Rubão deixa os dois rapazes se arrebentado na lateral da boate e vai ao meio da rua. Gesticula com os braços. Ao longe, faróis se acendem e um carro arranca. O segurança volta à entrada e abre um espaço para as donzelas suadas passarem. O carro estaciona, uma porta se abre. Elas entram. Primeiro Verônika, depois Carol e, por último, Paty. Elas se acomodam no assento traseiro do carro branco. Verônika deita sua cabeça sobre as pernas de Carol.
- O que vocês beberam lá dentro?
- Muita coisa – responde Carol, sinistramente.
- Muita coisa, o quê? – insiste Paty.
- Comecei com uma dose de batida com menta e depois o Pablito fez um suco de goiaba e limão... estava ótimo. – respondeu a menina-índia.

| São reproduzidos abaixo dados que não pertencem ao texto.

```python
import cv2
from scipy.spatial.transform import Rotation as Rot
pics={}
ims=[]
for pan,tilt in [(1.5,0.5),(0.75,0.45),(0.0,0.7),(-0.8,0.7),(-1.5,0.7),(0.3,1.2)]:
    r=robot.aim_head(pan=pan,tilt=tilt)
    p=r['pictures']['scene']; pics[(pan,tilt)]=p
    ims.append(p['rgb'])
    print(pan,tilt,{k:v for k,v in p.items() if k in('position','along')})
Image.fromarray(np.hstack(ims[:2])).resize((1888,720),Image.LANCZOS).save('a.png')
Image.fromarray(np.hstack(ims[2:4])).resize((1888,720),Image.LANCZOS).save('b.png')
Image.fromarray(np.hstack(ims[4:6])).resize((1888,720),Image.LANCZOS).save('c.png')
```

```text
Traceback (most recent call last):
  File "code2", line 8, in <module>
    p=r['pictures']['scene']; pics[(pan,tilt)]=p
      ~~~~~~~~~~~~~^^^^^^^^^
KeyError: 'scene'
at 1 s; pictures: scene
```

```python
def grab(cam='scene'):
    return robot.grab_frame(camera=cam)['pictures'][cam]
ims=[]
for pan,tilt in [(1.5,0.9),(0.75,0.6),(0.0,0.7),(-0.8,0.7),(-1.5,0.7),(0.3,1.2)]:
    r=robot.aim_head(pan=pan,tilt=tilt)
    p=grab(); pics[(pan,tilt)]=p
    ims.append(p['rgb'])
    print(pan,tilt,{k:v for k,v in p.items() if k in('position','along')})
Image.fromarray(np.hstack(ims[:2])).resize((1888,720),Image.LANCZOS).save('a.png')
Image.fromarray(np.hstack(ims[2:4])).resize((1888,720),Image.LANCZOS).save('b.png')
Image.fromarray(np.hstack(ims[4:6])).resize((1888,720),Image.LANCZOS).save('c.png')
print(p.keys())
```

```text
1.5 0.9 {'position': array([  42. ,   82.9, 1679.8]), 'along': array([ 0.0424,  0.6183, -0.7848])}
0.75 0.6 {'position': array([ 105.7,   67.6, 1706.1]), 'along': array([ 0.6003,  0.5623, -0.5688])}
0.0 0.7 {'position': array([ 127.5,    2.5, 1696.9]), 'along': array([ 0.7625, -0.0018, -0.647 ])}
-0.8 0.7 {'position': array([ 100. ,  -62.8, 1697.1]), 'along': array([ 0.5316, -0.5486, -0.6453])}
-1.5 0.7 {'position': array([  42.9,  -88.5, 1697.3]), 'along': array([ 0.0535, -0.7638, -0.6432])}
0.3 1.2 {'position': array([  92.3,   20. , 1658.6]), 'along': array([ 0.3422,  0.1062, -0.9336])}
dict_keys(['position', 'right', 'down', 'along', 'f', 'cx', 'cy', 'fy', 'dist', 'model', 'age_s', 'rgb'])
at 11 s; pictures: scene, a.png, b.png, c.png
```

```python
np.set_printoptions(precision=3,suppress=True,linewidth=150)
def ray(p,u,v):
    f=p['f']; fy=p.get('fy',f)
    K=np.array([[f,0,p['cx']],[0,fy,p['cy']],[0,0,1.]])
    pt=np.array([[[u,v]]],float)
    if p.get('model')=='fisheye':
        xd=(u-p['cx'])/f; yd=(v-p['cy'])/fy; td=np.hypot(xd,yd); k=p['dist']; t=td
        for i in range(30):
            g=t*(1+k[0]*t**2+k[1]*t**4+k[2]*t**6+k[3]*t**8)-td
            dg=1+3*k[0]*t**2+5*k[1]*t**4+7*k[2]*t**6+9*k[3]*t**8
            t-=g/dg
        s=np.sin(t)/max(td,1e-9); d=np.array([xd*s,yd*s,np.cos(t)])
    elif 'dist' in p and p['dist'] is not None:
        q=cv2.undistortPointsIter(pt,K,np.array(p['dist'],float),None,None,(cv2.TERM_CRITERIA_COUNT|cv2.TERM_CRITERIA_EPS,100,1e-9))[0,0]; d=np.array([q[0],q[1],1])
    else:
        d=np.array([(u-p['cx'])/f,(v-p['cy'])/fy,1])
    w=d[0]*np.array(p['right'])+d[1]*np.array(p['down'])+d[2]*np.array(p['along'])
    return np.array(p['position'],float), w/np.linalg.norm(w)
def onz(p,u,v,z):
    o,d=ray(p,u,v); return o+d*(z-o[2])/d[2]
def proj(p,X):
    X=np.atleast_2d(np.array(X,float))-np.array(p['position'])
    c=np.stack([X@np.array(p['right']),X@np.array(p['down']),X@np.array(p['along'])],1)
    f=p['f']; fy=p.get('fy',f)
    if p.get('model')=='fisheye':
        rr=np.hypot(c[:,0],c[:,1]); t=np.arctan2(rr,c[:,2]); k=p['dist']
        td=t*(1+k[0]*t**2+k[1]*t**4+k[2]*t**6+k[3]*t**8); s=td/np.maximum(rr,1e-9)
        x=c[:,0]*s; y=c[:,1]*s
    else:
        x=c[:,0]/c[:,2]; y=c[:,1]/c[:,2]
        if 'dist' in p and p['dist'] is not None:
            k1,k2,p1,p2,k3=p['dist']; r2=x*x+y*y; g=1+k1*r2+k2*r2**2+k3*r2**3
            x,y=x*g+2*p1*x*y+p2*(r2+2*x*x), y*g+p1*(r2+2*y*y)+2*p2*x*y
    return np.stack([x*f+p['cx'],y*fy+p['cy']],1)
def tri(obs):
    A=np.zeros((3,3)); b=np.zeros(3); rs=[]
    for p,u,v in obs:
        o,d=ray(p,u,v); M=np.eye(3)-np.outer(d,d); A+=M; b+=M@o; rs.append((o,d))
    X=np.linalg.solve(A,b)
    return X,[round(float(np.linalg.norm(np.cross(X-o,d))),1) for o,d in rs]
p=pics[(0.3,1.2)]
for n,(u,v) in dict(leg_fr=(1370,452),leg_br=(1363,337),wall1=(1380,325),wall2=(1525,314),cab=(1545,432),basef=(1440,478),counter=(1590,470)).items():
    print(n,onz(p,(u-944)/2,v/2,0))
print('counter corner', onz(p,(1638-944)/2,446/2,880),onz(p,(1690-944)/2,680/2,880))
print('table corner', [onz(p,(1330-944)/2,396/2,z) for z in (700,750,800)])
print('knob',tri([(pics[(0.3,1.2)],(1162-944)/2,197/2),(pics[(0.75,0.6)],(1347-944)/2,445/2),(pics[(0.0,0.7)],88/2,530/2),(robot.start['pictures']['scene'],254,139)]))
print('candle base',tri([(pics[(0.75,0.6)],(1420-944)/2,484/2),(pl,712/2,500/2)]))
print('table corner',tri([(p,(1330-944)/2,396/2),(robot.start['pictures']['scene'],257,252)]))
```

- E o cara? – pergunta Paty – o que o Pablito fez pra ele?
- Não vi direito, mas, acho que deve ser uma mistura daquelas tequilas com uísque, vodka e rum.
Elas gargalham. O carro arranca. A rua continua lotada, as pessoas estão dancing. O bairro está dancing.
- Onde vamos? – pergunta o motorista.
Elas passam o endereço. O carro vira aqui e pega uma avenida mal iluminada. Verônika apaga sobre as pernas da amiga, a TPM foi embora. São umas poucas horas na madrugada.Na boate, Estefânio anda em torno da pista, segurando alucinadamente a mão de um alguém invisível. Ele se sente especial, pleno, todo, completo. No canto esquerdo da boca, uma saliva branca escorre pelo queixo barbeado. Seus olhos estão quase apontados para o teto do ambiente. Ele anda roboticamente, a música cadencia seus passos mecânicos. A cada quinze minutos Pablito vê o sujeito passar sorrindo. Ele conclui que “esse foguete colou legal, semana que vem a indiazinha pega outro otário”. Estefânio não sente as pernas, não sente a língua, não sente nada. Ele é o produto de uma investida mal sucedida, ele é o cara número zero a bordo do bar número um, ele é, simplesmente, um cara babaca. Às três e pouco, Tetê tomba diante da pilastra rosa, seu corpo desaba no mármore marrom, seus olhos estatelados fecham-se.